Killings and hostage-takings from the Middle East to Nigeria and elsewhere must stop, he said in his annual Christmas “urbi et orbi” (to the city and the world) message.
Denouncing conflicts in Ukraine and Libya, and noting last week’s deadly attack against a school in Pakistan, the pontiff also lamented the thousands of victims of the Ebola epidemic in West Africa.
“Truly there are so many tears this Christmas,” he said.
Delivering his second Christmas blessing, the popular Argentine pontiff, visibly moved and departing from his text, noted “the children massacred by bombardments, including where the son of God was born” and their “powerless silence that cries under the sword.”
Denouncing “indifference”, he explicitly condemned abortion, deploring the children “killed before seeing the light”.
“May Jesus save the vast numbers of children who are victims of violence, made objects of trade and trafficking, or forced to become soldiers.”

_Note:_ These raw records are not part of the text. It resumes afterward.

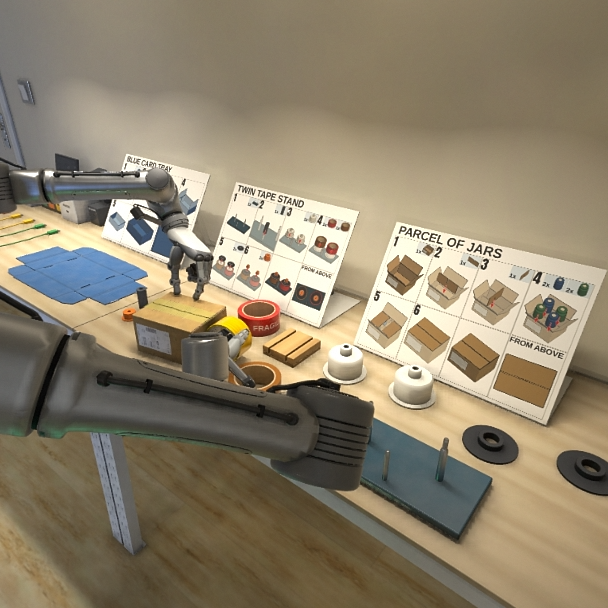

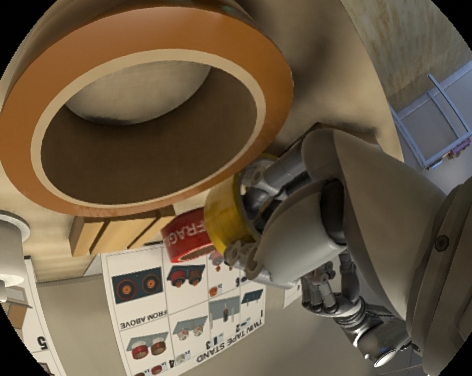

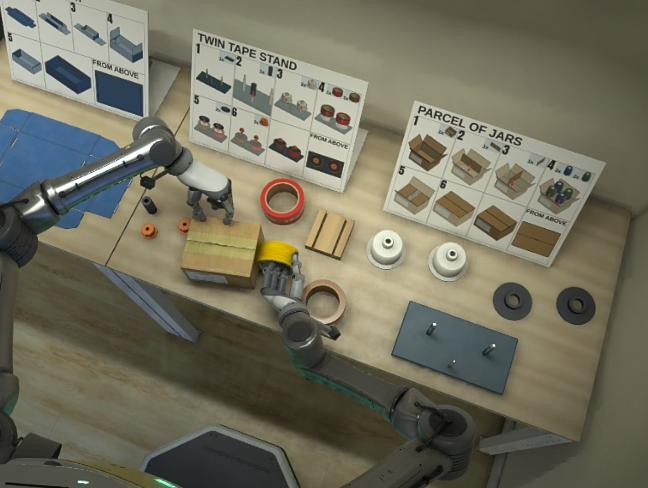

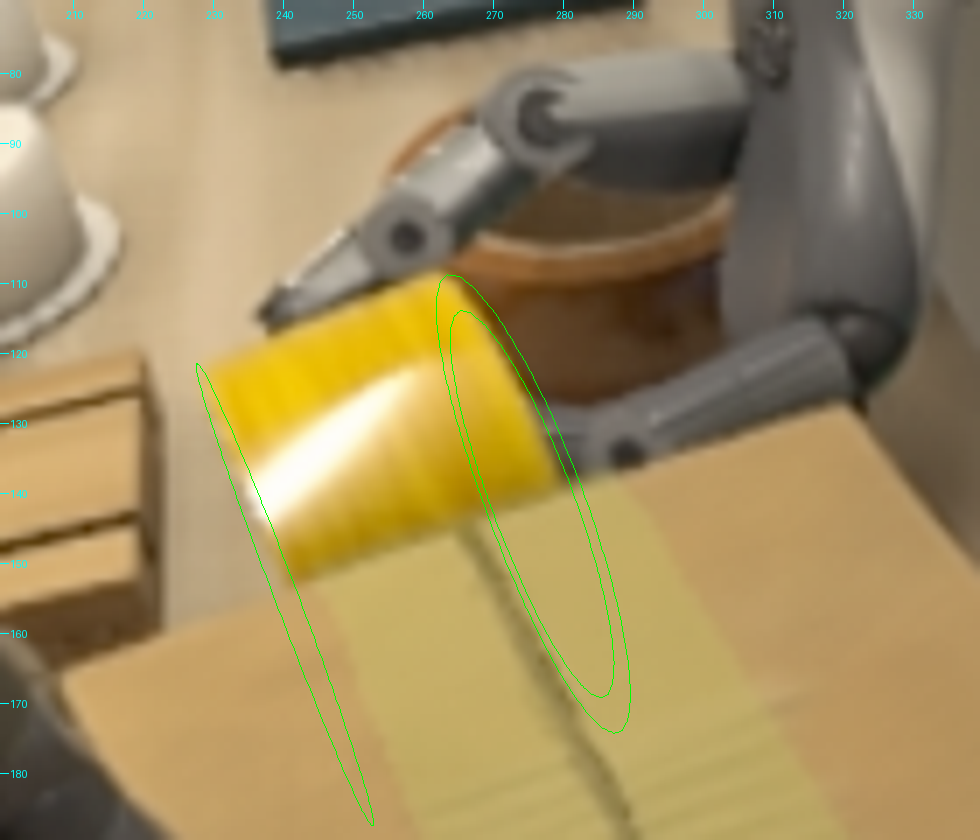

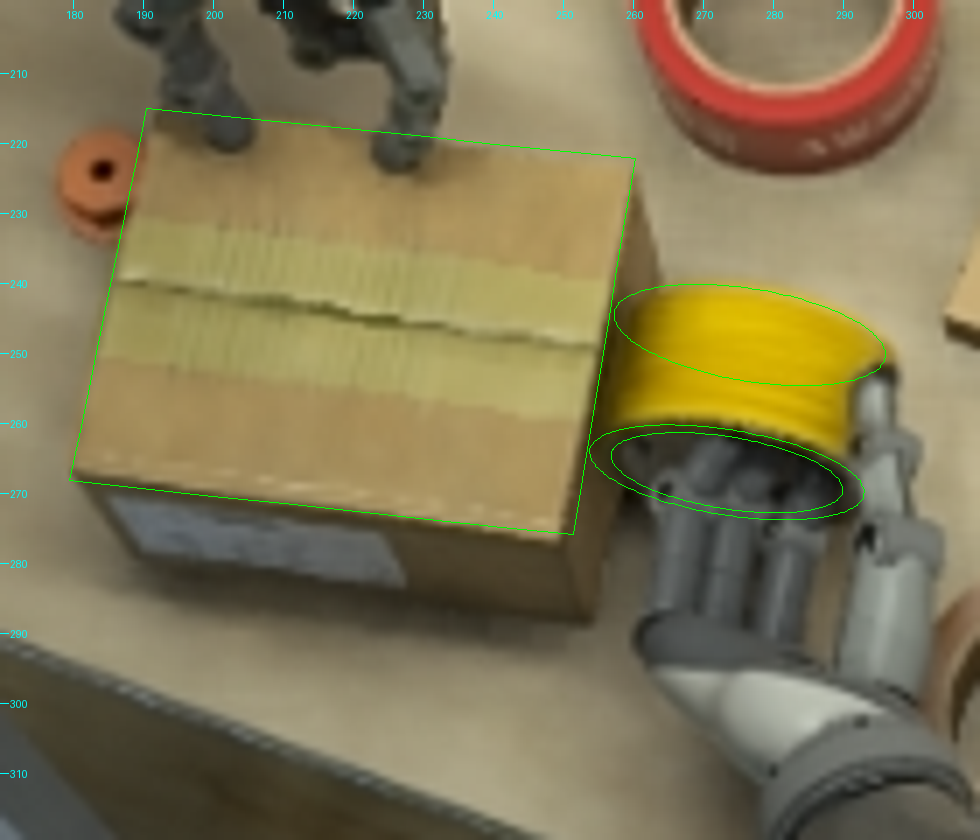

“May he give comfort to the families of the children killed in Pakistan last week” referring to the 149 people, including 133 school-children, killed in Peshawar by the Taliban.
Speaking to a large crowd massed outside Saint Peter’s Basilica, the pope urged Ukrainians to “overcome tensions, conquer hatred and violence and set out on a new journey of fraternity and reconciliation”.
He turned too to the violence wrought by Islamic State fundamentalists this year in Syria and Iraq.
“I ask him, the saviour of the world, to look upon our brothers and sisters in Iraq and Syria, who for too long now have suffered the effects of ongoing conflict, and who, together with those belonging to other ethnic and religious groups, are suffering a brutal persecution.”
There were “too many displaced persons, exiles and refugees, adults and elderly, from this region and the whole world,” he said.
He called for peace in “the whole Middle East” and continued efforts towards “dialogue” between Israelis and Palestinians.
The pope too urged peace in Nigeria “where more blood is being shed”, as well as in Libya, South Sudan, the Central African Republic and the Democratic Republic of the Congo.
He noted the victims of Ebola in Liberia, Sierra Leone and Guinea and thanked those who were “courageously” assisting the sick.